L'accouchement sous X, ou accouchement secret, est un droit en France qui permet à une femme d'accoucher de manière anonyme dans un établissement de santé. Cette pratique, encadrée par la loi, soulève de nombreuses questions éthiques et juridiques, et a des conséquences importantes pour la mère, l'enfant et le père biologique. L'expression "accouchement sous X" est la dénomination donnée par les auteurs et les commentateurs au fait que toute femme enceinte puisse décider d'accoucher d'une manière anonyme.

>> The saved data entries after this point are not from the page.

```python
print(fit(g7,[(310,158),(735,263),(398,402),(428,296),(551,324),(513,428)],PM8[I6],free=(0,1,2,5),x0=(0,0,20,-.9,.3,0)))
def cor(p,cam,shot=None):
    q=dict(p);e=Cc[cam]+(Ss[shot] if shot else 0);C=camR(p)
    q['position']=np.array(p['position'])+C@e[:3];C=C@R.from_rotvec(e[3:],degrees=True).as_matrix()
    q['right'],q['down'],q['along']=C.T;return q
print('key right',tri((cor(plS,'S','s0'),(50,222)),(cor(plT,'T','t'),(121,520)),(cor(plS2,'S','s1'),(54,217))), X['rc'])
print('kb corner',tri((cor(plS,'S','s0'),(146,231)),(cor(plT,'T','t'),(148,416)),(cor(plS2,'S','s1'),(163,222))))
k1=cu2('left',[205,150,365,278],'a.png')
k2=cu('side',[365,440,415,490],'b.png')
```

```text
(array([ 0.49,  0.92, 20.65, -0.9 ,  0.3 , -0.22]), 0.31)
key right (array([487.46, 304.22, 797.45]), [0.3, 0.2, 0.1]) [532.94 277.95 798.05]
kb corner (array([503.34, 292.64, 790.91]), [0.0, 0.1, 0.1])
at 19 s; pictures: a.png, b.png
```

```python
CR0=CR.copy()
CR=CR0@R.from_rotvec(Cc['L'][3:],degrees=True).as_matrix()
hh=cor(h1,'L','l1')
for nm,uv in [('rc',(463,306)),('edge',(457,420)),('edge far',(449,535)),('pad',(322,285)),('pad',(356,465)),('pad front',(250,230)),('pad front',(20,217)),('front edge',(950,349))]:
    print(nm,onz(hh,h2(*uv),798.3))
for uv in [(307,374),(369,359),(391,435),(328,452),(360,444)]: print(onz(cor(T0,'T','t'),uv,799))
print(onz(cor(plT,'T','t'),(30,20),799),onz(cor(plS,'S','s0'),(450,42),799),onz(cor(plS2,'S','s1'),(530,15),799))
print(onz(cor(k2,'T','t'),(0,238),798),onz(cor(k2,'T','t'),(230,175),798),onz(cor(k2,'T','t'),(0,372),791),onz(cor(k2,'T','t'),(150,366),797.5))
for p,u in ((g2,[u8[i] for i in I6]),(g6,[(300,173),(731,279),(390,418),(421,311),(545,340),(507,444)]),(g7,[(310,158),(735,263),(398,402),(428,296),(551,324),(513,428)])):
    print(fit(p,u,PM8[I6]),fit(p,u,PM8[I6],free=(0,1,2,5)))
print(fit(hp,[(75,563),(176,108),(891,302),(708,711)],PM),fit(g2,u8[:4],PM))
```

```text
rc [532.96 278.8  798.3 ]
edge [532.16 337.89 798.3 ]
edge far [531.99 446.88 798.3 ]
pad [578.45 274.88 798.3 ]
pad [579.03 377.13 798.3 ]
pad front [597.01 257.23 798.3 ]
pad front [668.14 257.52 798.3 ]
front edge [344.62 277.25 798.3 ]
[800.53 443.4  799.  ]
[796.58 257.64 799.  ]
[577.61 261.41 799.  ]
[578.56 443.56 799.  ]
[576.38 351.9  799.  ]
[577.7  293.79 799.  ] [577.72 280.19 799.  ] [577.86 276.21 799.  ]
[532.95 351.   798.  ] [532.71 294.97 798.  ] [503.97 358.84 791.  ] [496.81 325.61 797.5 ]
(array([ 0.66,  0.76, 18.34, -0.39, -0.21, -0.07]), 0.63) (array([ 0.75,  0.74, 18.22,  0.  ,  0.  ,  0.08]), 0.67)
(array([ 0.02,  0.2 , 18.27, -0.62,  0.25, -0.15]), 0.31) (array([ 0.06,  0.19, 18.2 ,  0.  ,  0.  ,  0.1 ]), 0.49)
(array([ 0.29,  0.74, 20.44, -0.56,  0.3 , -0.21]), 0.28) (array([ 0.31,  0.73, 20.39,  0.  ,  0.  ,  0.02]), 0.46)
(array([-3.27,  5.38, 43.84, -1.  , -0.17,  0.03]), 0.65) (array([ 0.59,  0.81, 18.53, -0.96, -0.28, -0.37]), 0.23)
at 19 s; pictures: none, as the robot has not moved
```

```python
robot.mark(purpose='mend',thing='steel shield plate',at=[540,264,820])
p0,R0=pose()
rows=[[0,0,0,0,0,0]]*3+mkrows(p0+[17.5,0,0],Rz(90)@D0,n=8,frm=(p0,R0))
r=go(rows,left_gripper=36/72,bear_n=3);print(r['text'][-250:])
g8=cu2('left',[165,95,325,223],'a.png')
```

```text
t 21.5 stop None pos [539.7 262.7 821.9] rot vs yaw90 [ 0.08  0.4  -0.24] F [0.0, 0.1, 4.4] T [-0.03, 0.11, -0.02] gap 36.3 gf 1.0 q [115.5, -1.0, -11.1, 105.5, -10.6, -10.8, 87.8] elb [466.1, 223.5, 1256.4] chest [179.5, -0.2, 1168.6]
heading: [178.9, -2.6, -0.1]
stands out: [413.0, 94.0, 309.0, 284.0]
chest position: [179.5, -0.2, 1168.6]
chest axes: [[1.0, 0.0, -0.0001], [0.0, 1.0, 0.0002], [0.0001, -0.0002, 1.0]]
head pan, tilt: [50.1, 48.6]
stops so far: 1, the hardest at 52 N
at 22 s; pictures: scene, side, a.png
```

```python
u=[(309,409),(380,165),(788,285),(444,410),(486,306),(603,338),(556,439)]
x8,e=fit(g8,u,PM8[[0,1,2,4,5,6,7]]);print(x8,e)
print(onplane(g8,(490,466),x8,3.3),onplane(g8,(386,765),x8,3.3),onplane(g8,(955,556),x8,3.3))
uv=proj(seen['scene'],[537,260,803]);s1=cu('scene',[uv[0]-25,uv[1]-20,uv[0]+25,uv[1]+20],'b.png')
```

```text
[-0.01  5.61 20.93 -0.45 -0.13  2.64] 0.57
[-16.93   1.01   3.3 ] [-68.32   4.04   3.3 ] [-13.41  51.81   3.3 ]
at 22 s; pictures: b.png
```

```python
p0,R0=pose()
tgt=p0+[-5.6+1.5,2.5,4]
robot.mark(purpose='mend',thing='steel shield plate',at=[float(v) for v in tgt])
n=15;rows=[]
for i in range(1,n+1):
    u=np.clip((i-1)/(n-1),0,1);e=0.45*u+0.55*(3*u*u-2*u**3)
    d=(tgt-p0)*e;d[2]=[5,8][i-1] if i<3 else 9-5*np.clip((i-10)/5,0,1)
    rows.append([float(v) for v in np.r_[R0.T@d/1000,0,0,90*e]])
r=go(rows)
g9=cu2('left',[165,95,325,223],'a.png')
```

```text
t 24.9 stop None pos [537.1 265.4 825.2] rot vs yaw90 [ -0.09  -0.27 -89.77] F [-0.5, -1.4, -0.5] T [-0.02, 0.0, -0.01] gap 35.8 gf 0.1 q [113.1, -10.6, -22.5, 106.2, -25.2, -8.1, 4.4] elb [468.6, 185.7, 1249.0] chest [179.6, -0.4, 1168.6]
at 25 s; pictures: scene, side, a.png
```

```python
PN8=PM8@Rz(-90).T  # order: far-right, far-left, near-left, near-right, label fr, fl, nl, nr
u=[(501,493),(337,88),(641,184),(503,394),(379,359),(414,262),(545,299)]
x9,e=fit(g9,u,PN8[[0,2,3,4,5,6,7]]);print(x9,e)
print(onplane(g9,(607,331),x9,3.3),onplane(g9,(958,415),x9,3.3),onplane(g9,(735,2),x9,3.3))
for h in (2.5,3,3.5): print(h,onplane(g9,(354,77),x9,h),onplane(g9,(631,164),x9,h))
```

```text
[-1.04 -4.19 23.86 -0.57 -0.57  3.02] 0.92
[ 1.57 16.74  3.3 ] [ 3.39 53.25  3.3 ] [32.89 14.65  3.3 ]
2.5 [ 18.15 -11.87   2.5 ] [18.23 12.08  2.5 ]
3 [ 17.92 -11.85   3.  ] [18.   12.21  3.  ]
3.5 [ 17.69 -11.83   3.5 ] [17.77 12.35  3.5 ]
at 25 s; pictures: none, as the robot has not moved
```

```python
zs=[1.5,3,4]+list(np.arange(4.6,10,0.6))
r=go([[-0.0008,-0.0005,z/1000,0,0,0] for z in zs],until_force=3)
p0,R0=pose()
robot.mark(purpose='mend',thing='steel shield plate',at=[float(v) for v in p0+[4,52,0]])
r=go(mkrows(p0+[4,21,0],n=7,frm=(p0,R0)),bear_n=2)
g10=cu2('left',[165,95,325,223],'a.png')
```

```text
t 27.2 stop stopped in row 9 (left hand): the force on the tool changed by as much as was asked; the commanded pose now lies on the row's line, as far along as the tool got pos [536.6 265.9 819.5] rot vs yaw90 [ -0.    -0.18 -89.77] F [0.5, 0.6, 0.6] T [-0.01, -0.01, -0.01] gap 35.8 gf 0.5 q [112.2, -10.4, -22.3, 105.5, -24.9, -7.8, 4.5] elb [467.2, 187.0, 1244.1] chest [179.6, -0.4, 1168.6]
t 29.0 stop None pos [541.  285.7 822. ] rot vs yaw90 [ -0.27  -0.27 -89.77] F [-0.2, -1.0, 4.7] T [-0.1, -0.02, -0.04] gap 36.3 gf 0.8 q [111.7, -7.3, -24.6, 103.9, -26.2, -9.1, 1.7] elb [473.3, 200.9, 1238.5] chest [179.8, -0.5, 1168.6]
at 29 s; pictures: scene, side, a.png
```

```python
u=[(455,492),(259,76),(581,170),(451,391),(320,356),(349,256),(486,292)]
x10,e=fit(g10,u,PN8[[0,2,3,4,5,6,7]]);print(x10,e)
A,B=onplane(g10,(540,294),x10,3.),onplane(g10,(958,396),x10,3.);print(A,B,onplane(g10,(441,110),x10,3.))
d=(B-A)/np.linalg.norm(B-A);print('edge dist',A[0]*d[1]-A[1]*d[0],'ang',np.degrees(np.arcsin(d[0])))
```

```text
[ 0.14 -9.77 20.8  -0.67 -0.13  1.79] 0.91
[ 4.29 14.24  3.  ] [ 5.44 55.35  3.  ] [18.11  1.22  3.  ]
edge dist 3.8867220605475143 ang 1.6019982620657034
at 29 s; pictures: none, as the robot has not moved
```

L'utilisation de cette expression est une référence à l'Article 326 du Code civil, selon lequel lors de l'accouchement, la mère peut demander que le secret de son admission et de son identité soit préservé.
Le Cadre Légal de l'Accouchement sous X
L'article 57 du Code civil ajoute que si la mère de l'enfant n'est pas désignée à l'officier de l'état civil, il n'en sera fait aucune mention sur les registres. La préservation du secret de son admission et de son identité par l’établissement de santé, est encadrée par l’article L 222-6 du code de l'action sociale et des familles.
Procédure d'Accouchement Anonyme
Lors d’un accouchement dans un établissement de santé (public ou privé conventionné), une femme qui souhaite garder l’anonymat peut demander le secret de son admission et de son identité. Aucune pièce d’identité ne peut lui être demandée et aucune enquête ne peut être menée.
Si vous souhaitez accoucher sous X, vous devez avertir l’équipe médicale de l’établissement de santé de votre choix (hôpital ou clinique, conventionné ou non). Vous pouvez prendre cette décision à tout moment de la grossesse, y compris dès le début, pour organiser un suivi médical tout en garantissant la confidentialité de votre identité.
Confidentialité et Suivi Médical
Si vous êtes suivie médicalement sous votre identité réelle au cours de votre grossesse et que vous décidez d'accoucher anonymement, un dossier médical anonyme peut être constitué à l'approche du terme. Ce dossier sera distinct de votre dossier initial et sera identifié par la mention "X" ou un prénom fictif de votre choix. Les informations médicales essentielles (résultats d’examens, antécédents médicaux) y seront transférées de manière anonyme pour assurer un suivi adapté tout en préservant votre anonymat.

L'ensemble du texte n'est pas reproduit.